Last week, University of Texas Press announced its Texas Bookshelf initiative, a five-year, 16-book effort enlisting some of the state’s most esteemed writers to tell the state’s story.

“Texas deserves a comprehensive series of books that explores its history and culture,” UT President Bill Powers said in a statement. “A collaboration between our esteemed faculty and UT Press is the ideal way to produce The Texas Bookshelf and to share the rich resources of this campus with the rest of the world.” The effort will be funded partly through the president’s discretionary fund, and partly through ongoing fundraising.

The project’s keystone will be a comprehensive, full-length history of the state to be written by Stephen Harrigan, the award-winning New York Times bestselling author and faculty member at UT’s Mitchener Center for Writers. Harrigan’s book is scheduled to publish in 2017.

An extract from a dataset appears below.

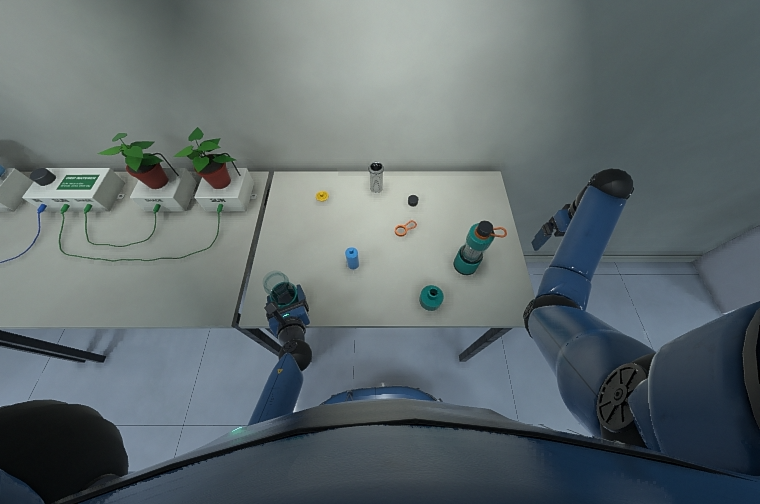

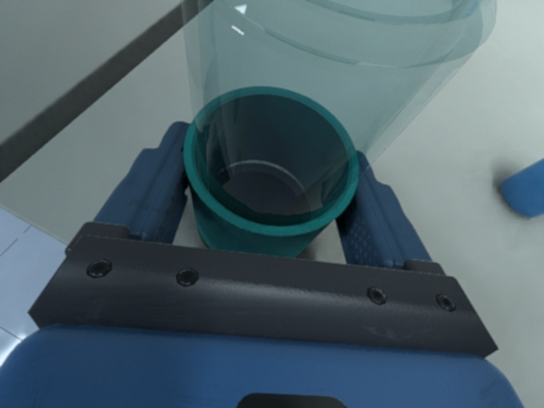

Harrigan has already written a number of highly regarded works about Texas, including The Gates of the Alamo, a sweeping historical novel that dramatizes one of Texas’ most famous events, and Remember Ben Clayton, which explores art, family life and violence in the first decade of 20th-century Texas.

“My goal is to make the events of the modern history of Texas—the Kennedy assassination, the moon landing, the collapse of Enron—as compelling to read about as the siege of the Alamo or the Comanche wars,” Harrigan said in a statement.

The authors contracted to write the 15 remaining books of the Bookshelf series are similarly accomplished. Cecilia Ballí, a professor at UT’s Department of Anthropology and a contributor to Harper’s and Texas Monthly, will write about the Texas borderlands. Shirley Thompson, associate director of UT’s John L. Warfield Center for African and African American Studies, will write about the African-American experience in Texas. UT journalism professor (and Observer columnist) Bill Minutaglio will pen a book about Texas politics and business.

Additional books on the Tejana and Tejano experiences in Texas, sports, art, photography, architecture, food and other cultural topics will be written by distinguished UT faculty. The project will also eventually include an interactive website featuring author interviews and supplementary materials, as well as public events presented in conjunction with the Blanton Museum, the Harry Ransom Center and the Dolph Briscoe Center for American History.